Но так или иначе любовь (влюбленность, симпатия, влечение) приходит на решающее распутье: или она переменится, пройдет сквозь неизбежные кризисы, как проходит их дерево, пересаженное на другую почву, — тогда она сможет так срастись с буднями, чтобы не подчиниться им; или она не сумеет изменить себя, приноровиться к новой, куда более жесткой почве — тогда она станет чахнуть, болеть, умирать. Третьего пути, к сожалению, нет. Любовь, влюбленность, симпатия, влечение — чувства самоугасающие, и если не помогать им, не добавлять топлива в их огонь, они будут неминуемо хиреть и гаснуть — это тоже глубинный закон человеческой психологии.
Все ли способны на любовь? К сожалению, нет. Наверное, рождаясь, каждый здоровый человек несет в себе скрытую способность к любви. Но чем старше люди, тем меньше таких, у кого хватает глубины души, чтобы вместить это большое чувство. У многих душа не достигает нужной глубины: у кого — из-за воспитания, у кого — из-за жизненных условий, у кого — из-за чрезмерности эгоизма.
Люди эгоистического склада или люди с неглубокой душой способны, пожалуй, только на влечение, влюбленность, привязанность — не больше. Хотя если такие люди вырастят в себе способность дорожить другим, как собой, они тем самым углубят свою душу, умерят «я-центризм», и их влюбленность может перерасти в любовь. Правда, сделать это очень трудно, тут не обойтись без переломов в себе, и далеко не у всех, наверное, хватит на это сил.
Как же все эти социальные перевороты повлияли на наши чувства? И как влияют на них другие глобальные сдвиги — НТР, урбанизация, сидячая цивилизация?

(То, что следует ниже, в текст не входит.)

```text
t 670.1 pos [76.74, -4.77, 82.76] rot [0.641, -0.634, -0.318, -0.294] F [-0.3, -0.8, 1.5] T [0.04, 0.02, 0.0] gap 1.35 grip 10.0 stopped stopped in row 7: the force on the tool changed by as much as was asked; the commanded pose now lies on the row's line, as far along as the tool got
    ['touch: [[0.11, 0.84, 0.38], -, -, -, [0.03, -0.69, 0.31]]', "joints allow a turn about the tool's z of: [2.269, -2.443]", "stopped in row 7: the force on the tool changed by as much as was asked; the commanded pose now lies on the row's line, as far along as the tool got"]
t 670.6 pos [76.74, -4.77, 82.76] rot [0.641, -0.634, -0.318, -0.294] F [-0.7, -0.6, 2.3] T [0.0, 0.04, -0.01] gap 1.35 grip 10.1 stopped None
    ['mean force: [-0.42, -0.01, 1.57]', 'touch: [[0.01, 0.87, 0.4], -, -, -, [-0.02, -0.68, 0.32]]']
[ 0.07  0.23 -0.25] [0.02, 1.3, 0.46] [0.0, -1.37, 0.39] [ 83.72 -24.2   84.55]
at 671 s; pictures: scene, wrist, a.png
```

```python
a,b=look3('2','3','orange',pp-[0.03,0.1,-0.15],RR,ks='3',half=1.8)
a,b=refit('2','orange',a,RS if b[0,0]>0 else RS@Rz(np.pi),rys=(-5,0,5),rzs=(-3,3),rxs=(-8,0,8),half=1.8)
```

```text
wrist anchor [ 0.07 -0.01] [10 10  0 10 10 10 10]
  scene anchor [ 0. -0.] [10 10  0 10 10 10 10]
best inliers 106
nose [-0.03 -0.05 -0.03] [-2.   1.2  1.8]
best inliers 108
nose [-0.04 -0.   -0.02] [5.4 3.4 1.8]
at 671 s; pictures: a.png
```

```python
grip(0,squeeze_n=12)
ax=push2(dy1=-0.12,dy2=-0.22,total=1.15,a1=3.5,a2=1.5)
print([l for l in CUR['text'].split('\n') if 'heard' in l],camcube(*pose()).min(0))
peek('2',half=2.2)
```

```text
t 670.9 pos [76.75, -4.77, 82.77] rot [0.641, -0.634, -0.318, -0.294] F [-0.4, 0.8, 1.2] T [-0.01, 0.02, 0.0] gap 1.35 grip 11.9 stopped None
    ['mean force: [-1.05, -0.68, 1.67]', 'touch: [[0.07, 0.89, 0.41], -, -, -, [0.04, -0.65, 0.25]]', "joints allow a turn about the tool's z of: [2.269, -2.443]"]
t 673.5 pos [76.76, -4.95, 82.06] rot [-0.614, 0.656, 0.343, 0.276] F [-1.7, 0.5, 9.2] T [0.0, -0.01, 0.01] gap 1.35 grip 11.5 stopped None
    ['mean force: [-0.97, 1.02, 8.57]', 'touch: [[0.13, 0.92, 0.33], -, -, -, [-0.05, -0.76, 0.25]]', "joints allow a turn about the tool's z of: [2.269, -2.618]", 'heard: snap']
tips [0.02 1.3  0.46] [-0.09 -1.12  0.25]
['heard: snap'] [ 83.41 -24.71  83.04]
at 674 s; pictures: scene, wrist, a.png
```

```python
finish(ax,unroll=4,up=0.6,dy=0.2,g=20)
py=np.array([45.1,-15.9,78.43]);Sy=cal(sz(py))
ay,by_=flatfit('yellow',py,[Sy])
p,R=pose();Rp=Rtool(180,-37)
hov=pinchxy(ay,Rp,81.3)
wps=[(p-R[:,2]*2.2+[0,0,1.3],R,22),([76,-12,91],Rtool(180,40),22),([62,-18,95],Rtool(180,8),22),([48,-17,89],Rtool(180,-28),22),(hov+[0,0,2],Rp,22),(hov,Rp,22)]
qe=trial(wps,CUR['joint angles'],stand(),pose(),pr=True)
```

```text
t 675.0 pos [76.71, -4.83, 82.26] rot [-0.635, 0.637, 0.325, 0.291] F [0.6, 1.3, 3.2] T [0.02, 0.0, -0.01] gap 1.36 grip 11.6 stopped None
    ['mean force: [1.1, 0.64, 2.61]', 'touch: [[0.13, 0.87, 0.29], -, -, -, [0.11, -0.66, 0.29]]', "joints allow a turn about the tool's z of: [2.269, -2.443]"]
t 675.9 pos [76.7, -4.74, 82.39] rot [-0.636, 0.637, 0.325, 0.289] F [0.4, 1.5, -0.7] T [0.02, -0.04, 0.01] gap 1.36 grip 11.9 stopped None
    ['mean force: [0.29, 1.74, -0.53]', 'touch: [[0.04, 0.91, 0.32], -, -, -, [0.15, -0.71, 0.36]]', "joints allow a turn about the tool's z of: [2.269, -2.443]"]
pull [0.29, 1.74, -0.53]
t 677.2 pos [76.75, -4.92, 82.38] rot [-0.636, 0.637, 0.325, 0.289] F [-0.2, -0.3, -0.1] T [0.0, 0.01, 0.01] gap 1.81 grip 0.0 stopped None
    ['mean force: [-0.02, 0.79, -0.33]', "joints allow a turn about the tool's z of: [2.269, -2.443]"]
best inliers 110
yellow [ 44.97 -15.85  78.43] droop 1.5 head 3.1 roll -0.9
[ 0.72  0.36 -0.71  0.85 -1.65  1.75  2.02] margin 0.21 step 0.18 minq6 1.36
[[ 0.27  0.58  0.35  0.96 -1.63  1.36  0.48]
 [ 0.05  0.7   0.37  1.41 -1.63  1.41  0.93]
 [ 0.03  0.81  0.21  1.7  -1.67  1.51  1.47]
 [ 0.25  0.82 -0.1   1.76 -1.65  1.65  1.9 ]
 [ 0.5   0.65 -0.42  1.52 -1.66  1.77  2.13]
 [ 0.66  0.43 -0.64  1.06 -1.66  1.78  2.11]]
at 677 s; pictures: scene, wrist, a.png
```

Сдвиги эти в корне меняют весь уклад будней, и первая перемена в этом укладе — как бы взрыв перемен. Ритм жизни все убыстряется, круто растет число перемен в единицу времени: в году сейчас столько сдвигов, сколько раньше вмещалось в 10–12 лет. Этот взрыв перемен несет с собой потоки новизны, которые и обогащают людей, и резко повышают их нервные нагрузки.
Человеческая психика попадает в тиски таких перегрузок, каких у нее никогда не было. И чтобы уберечь себя от распада, она начинает экономить нервные силы — отпускает меньше этих сил в каждое ощущение, в каждое переживание. В подсознании человека возникает новый психологический механизм — глушитель эмоций. Он спасает психику от разбалансирования, но человеческие чувства слабеют, делаются менее сердечными, эмоциональными, более головными, рациональными, чем раньше. Такое обеднение чувств — первая резко невыгодная для нас перемена в современной психологии. Это плата за приспособление наших нервов к нынешнему сверхритму жизни.
Рассудочных людей становится все больше. А человек-рационал хуже приспособлен к семейной жизни: его привязанность к близким людям слабее, все его чувства — любовные, дружеские, родительские, родственные — резко теряют в глубине и долготе.
А как действует на людей взрыв контактов, который принесла с собой нынешняя городская жизнь?
Английские социологи подсчитали, что у среднего горожанина сейчас от пятисот до двух тысяч знакомых. Это могло бы расширять кругозор людей, углублять их общение друг с другом. Но взрыв контактов мельчит эти контакты, снижает их глубину, лишает душевности. Более того, ежедневные контакты с тысячами людей — на работе, на улицах, в магазинах, в транспорте — резко перенапрягают нервы, усиливают потоки тягостных эмоций.
Так же перегружают наши нервы и взрыв информации, и постоянно растущие шумы, и загрязненный воздух, и отъединение от природы…
В ответ на атаки города человеческая психика создает еще один щит обороны: мозг начинает вырабатывать наборы эмоциональных шаблонов, стандартов — одинаковых откликов на разных людей, разные сигналы жизни. На привычные отклики идет меньше нервных сил, и это спасает их от перерасхода. Но мы дорого платим за такое спасение: наши чувства — у кого больше, у кого меньше — обезличиваются, теряют в личном своеобразии. Обезличивание чувств (после ослабления и орассудочивания чувств) крупная перемена в психологии современного человека.